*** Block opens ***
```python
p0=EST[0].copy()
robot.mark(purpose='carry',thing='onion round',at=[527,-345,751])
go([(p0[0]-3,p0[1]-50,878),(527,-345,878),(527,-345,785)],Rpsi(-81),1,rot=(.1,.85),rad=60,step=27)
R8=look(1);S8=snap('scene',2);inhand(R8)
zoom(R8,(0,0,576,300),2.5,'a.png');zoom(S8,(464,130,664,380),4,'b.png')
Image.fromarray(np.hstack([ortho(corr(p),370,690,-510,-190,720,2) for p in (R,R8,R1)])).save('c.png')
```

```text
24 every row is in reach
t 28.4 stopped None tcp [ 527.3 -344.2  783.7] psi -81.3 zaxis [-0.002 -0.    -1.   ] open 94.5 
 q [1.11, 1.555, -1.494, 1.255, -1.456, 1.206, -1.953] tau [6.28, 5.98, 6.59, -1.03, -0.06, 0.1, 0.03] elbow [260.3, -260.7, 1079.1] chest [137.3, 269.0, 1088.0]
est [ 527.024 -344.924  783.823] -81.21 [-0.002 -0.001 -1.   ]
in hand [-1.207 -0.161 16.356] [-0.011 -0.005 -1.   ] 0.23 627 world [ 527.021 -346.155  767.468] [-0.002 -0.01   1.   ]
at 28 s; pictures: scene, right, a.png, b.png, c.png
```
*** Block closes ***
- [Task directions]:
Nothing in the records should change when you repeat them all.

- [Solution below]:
```python
p0=EST[0].copy()
robot.mark(purpose='carry',thing='onion round',at=[527,-345,751])
go([(p0[0]-3,p0[1]-50,878),(527,-345,878),(527,-345,785)],Rpsi(-81),1,rot=(.1,.85),rad=60,step=27)
R8=look(1);S8=snap('scene',2);inhand(R8)
zoom(R8,(0,0,576,300),2.5,'a.png');zoom(S8,(464,130,664,380),4,'b.png')
Image.fromarray(np.hstack([ortho(corr(p),370,690,-510,-190,720,2) for p in (R,R8,R1)])).save('c.png')
```

```text
24 every row is in reach
t 28.4 stopped None tcp [ 527.3 -344.2  783.7] psi -81.3 zaxis [-0.002 -0.    -1.   ] open 94.5 
 q [1.11, 1.555, -1.494, 1.255, -1.456, 1.206, -1.953] tau [6.28, 5.98, 6.59, -1.03, -0.06, 0.1, 0.03] elbow [260.3, -260.7, 1079.1] chest [137.3, 269.0, 1088.0]
est [ 527.024 -344.924  783.823] -81.21 [-0.002 -0.001 -1.   ]
in hand [-1.207 -0.161 16.356] [-0.011 -0.005 -1.   ] 0.23 627 world [ 527.021 -346.155  767.468] [-0.002 -0.01   1.   ]
at 28 s; pictures: scene, right, a.png, b.png, c.png
```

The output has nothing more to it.